Luckily, no one else in my family were ever JWs. Just my in-laws...which is plenty bad enough.
But my father is a master manipulator. I'd even call him machiavellian, like the archvillian from a TV show. My step-mother is pretty far up there as well, though in a way that's more typical of manipulative mom's. She treated her own daughters considerably worse than she's treated me, so I guess I was lucky.
I have very little to do with either of them now.
Now I think someone else mentioned this particular piece of advice, but it works for me, so I'll repeat it.
Just because someone is related to you doesn't make them family. Don't confuse these concepts. If your mom is poison and truly believes she has a right to be, then you're within your rights to treat her as poison. No one has the right to make you miserable to make themselves feel better. Not even your parents.

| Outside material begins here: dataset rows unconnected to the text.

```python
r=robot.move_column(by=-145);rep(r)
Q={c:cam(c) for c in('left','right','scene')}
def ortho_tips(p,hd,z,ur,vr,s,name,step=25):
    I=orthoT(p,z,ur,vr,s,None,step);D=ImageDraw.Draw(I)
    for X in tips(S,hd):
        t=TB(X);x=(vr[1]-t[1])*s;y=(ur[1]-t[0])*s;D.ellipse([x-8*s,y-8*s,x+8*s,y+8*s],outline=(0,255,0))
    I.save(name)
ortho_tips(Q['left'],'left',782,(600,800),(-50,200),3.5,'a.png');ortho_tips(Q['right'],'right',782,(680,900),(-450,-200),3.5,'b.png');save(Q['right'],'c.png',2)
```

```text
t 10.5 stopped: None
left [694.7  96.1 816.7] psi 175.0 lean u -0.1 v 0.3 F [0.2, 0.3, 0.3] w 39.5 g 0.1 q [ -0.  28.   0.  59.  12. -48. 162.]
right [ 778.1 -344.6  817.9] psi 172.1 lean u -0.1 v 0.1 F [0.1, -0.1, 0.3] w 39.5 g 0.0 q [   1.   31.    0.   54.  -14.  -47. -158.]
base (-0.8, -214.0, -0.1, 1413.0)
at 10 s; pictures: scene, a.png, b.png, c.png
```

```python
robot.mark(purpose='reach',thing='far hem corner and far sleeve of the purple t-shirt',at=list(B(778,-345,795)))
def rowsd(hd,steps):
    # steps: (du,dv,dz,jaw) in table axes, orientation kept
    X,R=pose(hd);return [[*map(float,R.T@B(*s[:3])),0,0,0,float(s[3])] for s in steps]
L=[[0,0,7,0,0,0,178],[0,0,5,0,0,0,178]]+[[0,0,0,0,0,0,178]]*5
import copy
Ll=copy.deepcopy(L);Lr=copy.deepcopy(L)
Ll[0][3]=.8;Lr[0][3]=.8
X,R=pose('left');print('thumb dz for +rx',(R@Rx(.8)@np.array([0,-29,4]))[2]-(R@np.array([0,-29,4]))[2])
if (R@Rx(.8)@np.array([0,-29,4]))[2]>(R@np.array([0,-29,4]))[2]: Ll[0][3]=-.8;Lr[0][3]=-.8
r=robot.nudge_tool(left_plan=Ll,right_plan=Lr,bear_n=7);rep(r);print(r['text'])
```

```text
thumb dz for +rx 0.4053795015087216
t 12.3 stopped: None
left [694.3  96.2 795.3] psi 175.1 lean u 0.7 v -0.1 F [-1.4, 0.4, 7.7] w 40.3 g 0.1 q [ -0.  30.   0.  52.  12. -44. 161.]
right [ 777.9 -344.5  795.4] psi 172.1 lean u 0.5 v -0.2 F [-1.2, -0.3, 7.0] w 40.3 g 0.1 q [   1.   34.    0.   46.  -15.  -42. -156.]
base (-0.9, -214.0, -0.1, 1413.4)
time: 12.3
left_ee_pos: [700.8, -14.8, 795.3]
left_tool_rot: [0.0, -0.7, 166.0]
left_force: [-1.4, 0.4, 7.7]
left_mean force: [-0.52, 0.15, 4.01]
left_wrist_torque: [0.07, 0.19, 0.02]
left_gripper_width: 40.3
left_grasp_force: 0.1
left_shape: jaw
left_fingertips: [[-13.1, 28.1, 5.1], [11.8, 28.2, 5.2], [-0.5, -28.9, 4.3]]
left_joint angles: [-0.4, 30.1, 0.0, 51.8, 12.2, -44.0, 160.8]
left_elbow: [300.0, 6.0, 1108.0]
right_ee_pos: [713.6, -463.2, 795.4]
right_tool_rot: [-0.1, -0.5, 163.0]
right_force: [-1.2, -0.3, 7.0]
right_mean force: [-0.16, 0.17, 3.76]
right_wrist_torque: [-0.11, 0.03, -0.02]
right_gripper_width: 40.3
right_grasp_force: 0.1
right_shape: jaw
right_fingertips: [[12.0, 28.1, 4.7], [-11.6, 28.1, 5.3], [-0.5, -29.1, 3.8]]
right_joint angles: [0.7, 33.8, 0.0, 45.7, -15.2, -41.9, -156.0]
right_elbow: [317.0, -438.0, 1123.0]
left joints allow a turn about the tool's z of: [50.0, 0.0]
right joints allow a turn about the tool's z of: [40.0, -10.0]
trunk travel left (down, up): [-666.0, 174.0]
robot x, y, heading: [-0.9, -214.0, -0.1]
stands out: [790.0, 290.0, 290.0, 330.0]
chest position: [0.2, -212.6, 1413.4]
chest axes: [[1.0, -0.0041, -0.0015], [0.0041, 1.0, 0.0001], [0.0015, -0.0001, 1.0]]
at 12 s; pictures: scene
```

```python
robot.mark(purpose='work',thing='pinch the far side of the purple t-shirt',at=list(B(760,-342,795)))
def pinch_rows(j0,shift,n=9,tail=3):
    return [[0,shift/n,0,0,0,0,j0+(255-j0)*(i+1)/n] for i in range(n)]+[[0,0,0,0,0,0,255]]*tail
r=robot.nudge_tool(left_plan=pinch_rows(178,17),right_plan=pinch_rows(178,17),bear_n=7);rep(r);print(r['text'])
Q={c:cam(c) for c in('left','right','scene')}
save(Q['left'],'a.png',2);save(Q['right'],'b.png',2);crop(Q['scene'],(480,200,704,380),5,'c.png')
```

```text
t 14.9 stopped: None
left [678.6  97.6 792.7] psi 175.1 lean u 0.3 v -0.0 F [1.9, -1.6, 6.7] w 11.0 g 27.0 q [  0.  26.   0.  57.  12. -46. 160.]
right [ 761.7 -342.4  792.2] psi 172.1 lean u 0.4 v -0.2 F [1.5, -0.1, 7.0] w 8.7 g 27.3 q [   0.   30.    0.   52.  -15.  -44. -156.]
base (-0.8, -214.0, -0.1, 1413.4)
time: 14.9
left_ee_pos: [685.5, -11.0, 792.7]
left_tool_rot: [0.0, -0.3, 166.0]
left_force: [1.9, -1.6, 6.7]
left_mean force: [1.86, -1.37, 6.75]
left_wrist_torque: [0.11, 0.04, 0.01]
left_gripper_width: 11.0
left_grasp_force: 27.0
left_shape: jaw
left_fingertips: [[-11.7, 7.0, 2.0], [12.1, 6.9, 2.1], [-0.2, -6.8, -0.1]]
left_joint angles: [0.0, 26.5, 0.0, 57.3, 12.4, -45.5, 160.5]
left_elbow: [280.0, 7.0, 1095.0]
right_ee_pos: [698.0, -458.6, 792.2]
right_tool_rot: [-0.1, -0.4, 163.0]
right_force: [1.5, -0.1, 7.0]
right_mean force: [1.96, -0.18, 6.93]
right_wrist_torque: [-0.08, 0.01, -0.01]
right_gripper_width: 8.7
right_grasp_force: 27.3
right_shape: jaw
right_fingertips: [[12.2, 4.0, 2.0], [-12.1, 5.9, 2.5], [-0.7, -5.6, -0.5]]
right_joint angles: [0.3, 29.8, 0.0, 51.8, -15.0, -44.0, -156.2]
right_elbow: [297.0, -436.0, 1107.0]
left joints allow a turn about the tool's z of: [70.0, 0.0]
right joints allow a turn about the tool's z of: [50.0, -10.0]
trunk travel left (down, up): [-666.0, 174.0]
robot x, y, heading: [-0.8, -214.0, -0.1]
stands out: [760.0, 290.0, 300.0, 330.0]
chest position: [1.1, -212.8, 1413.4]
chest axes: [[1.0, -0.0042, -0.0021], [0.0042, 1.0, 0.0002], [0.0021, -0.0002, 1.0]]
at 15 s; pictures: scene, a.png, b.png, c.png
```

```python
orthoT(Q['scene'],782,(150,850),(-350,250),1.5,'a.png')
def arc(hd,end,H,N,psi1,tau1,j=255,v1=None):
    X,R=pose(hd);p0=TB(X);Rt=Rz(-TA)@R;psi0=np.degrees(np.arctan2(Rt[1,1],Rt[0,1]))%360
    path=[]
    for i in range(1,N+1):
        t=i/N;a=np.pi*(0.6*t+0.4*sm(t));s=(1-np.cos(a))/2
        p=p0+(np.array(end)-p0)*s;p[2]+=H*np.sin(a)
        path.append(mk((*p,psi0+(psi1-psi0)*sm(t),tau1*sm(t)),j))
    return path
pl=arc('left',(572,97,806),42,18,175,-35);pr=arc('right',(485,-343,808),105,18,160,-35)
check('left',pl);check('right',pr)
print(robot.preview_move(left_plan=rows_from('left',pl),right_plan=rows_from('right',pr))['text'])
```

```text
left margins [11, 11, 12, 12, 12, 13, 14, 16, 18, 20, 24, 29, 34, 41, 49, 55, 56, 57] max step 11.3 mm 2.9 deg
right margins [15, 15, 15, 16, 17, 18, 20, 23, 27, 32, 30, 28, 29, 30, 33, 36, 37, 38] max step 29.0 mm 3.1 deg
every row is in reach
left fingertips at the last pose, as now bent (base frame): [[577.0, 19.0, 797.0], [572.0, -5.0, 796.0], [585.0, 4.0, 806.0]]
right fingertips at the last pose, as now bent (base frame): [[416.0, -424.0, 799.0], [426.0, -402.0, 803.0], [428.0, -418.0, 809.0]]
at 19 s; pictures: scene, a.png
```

Being a parent isn't just a right that gives her some entitlements. It's a responsibility. You can't demand the one to an unreasonable degree without fulfilling the other to an unreasonable degree.
If she wants perfect deference out of you, then she needs to be the perfect mom. There's no such thing. But she'll keep hitting you with whatever works to get what she wants. Including guilt and telling you how much you owe her.
When do your wants matter? Shouldn't they matter to a loving parent?
Don't let yourself be swayed and used by guilt.